До отхода поезда оставалось меньше часа, когда к дому подъехал на грузовике Степан. Аляна с матерью уже ждали, стоя на крыльце, а старый мастер топтался около них, потирая в волнении руки и растерянно улыбаясь.

Степан на ходу выскочил из кабины, держа под мышкой большую коробку пастилы, которой решил запастись на дорогу, схватил чемодан и бегом потащил его укладывать в кузов, потом со страхом глянул на часы, подбежал, запыхавшись, обратно к крыльцу, приглаживая взъерошенные в спешке волосы, и объявил, что спешить некуда, все в порядке, времени остался целый вагон.

Старый мастер, потянув Степана за лацкан пиджака, стеснительно чмокнул его в щеку, уколов небритой щетиной. Магдалэна холодными губами притронулась к его лбу. Аляна поцеловала родителей и села в кабину. Жукаускас, приоткрыв дверцу, сунулся в кабину и торопливо зашептал:

— Я все мечтал тебе подарочек, да лучше ты сама… — Он вытащил из кармана руку, в которой уже давно была зажата тоненькая пачка денег, и неловко стал ее совать Аляне в карман. — Ты смотри, маме не проговорись… Я ведь знаешь как?
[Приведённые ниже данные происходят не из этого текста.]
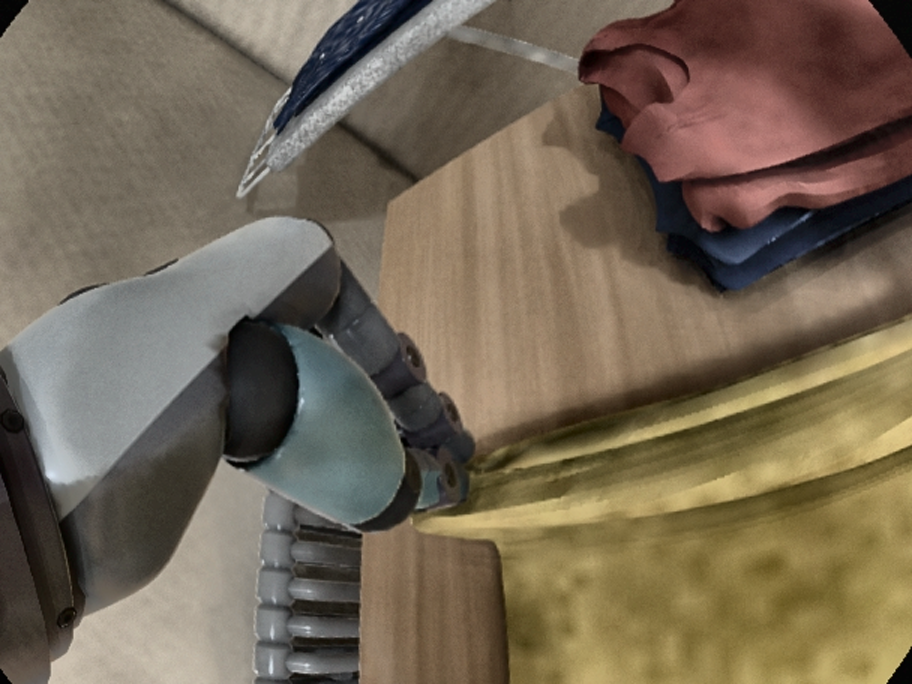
Понемножку от получки отщипывал… — и, второпях уронив деньги прямо на пол кабины, захлопнул дверь.

И вот все, чего так боялась Аляна, осталось позади: никто не заболел, грузовик не свалился по дороге в канаву, расписание поездов не изменилось, часы в доме не отстали на два часа, и они не опоздали на поезд. И даже получили билеты и, держась за руки, сидели теперь в полупустом вагоне и смотрели в окно.
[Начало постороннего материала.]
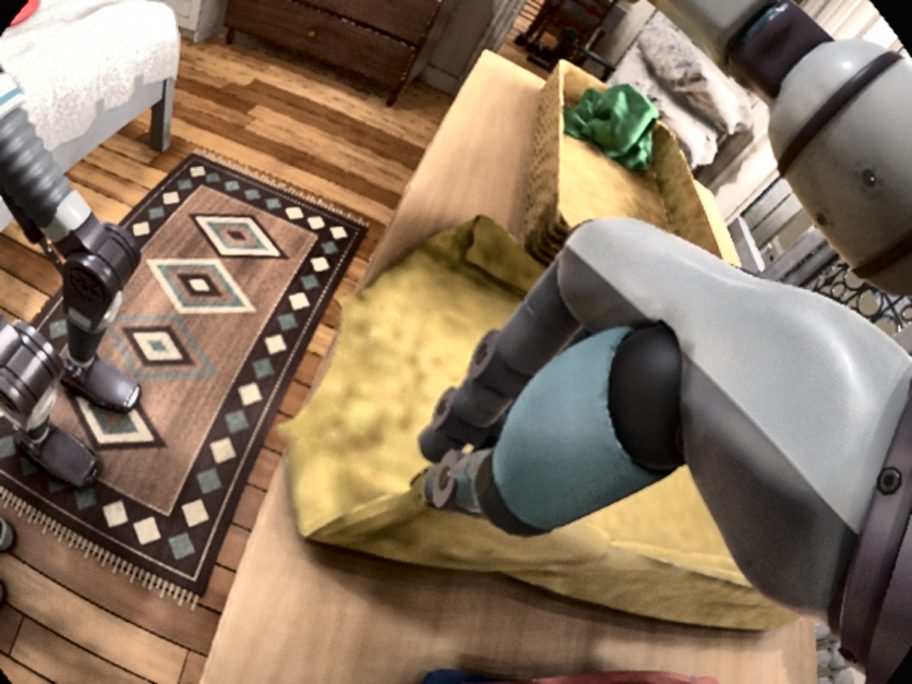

Ланкай, родители, прежняя жизнь — все осталось где-то так далеко, что, похоже, будто вовсе этого никогда не было. Было только одно: они двое, вместе, в поезде, бегущем в неизвестную даль.

Губы у них были белые от сахарной пудры — с пастилы. Глаза не отрывались от окна, за которым медленно выплывали навстречу деревья леса. Потом земля волнистой линией уходила вниз, под откос. Поезд с каким-то новым шумом пробегал через повисший в высоте мостик, а за ним открывались просторы холмистых полей с мельницами, машущими крыльями…

— …А на этой мельнице? — спрашивала Аляна.

Степан убежденно отвечал:

— Ну конечно…

Это значило, что они хотели бы жить вместе на этой мельнице. Через четверть часа они выбирали себе домик, подпертый сваями, на берегу реки, около которой застыла привязанная веревкой рыбачья лодка и плавал выводок утят. Здесь они тоже хотели бы жить. Они хотели бы прожить сто разных жизней — в лесу, в городе, на реке. Только бы все эти сто жизней быть вместе. Одной, хотя бы и самой счастливой, им казалось сейчас мало.

Соседям, которые прислушивались к их обрывистому, несвязному разговору, вероятно, казалось, что они немножко помешанные или просто болтают шутя.